BMJ 2001; 322 doi: https://doi.org/10.1136/bmj.322.7277.60 (Published 06 January 2001) Cite this as: BMJ 2001;322:60

An analysis of Medicare claims for patients admitted to hospital with pneumonia in Connecticut shows that outcomes got worse between 1991 and 1997 (Archives of Internal Medicine 2000;160:3385-91). During these six years length of hospital stay went down by four days while death rates after discharge, and readmission rates for pneumonia, went up. Investigators speculate that the trends are linked, although there are several other plausible explanations for the rise in death rates, including the spread of antibiotic resistant Streptococcus pneumoniae.

The Medical Journal of Australia is always a good place to look for novel ways of being poisoned. The Christmas issue carries the first ever report of envenomation by the billy goat plum stinging caterpillar, an attractive green and yellow spiny caterpillar, so called because it eats the leaves of the billy goat plum tree (2000;173:654-5).

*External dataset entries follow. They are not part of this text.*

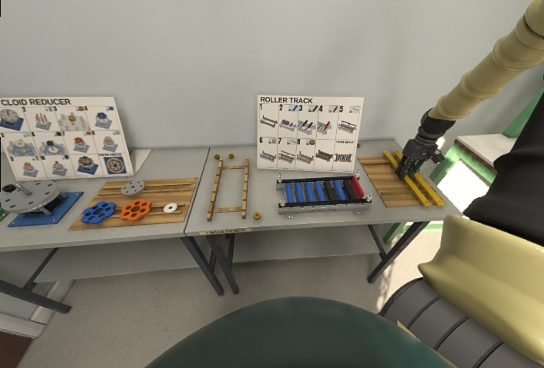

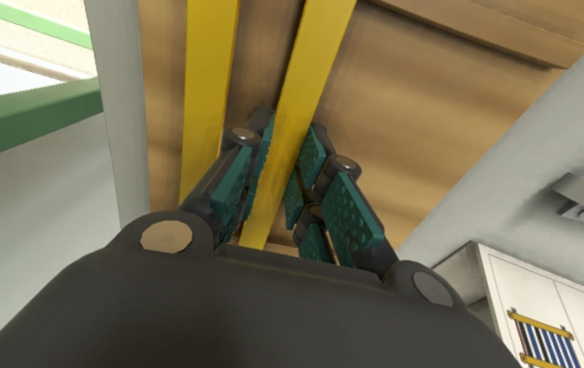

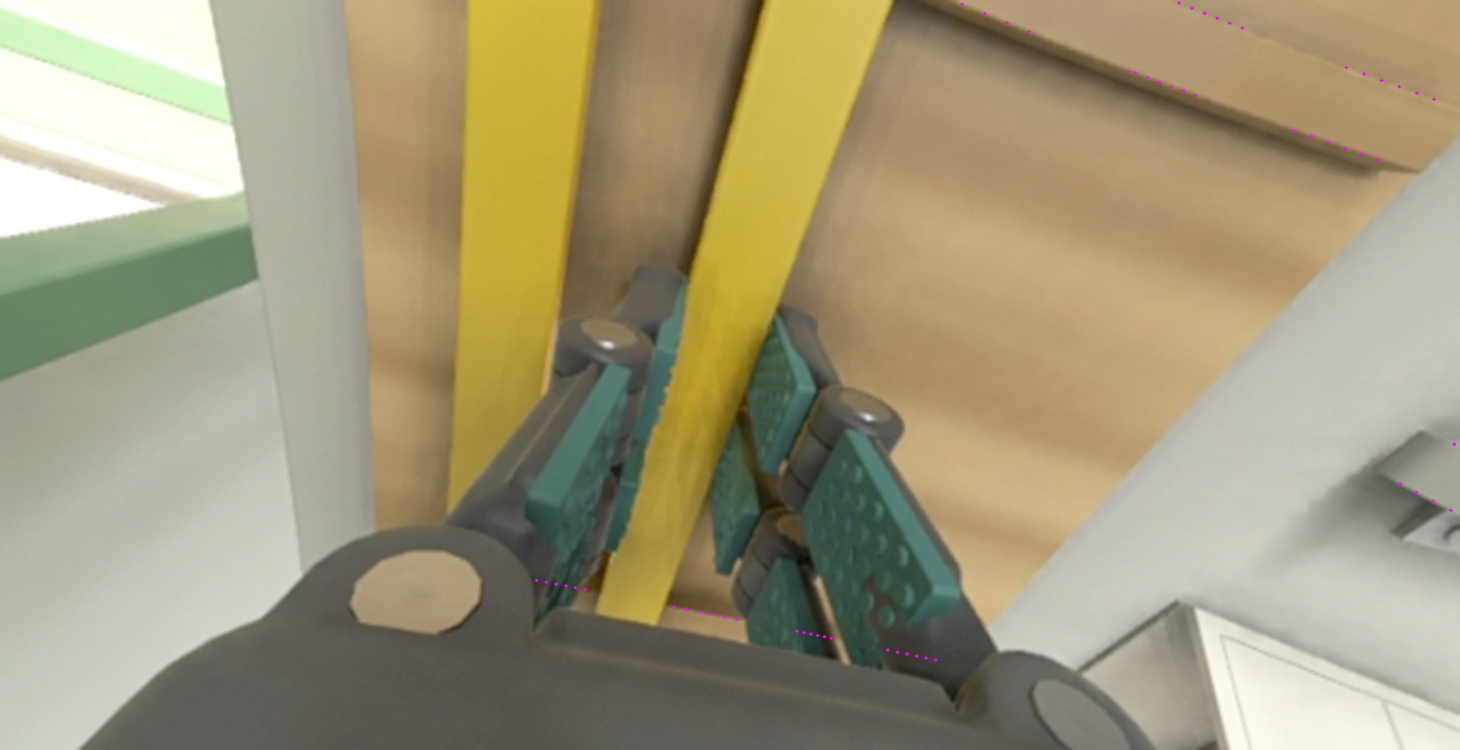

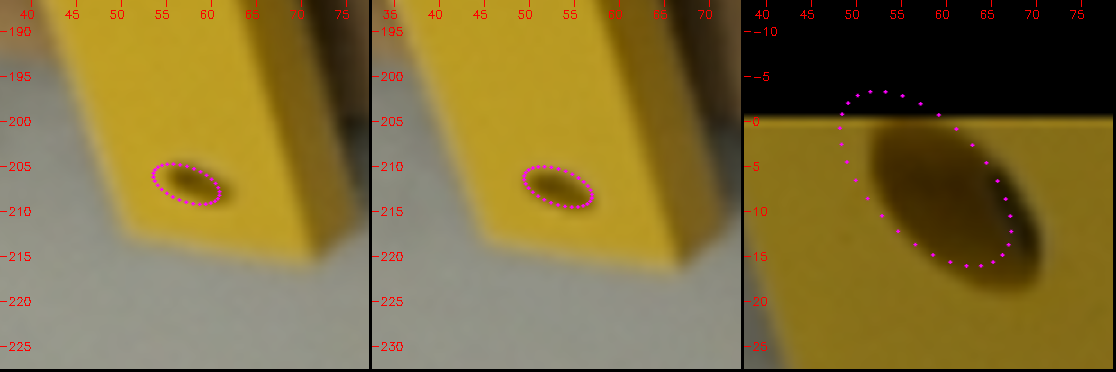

When one dropped from the sky (or more probably a twig) on to a 26 year old woman from Darwin, pain from the sting radiated from her forearm to her shoulder and resolved only after she was given 5 mg of intravenous morphine. The caterpillar, which was humanely captured for identification purposes, would eventually have turned into a rare moth, Thosea penthima Turner.

Nearly 10% of the 17 150 male doctors in the physicians health …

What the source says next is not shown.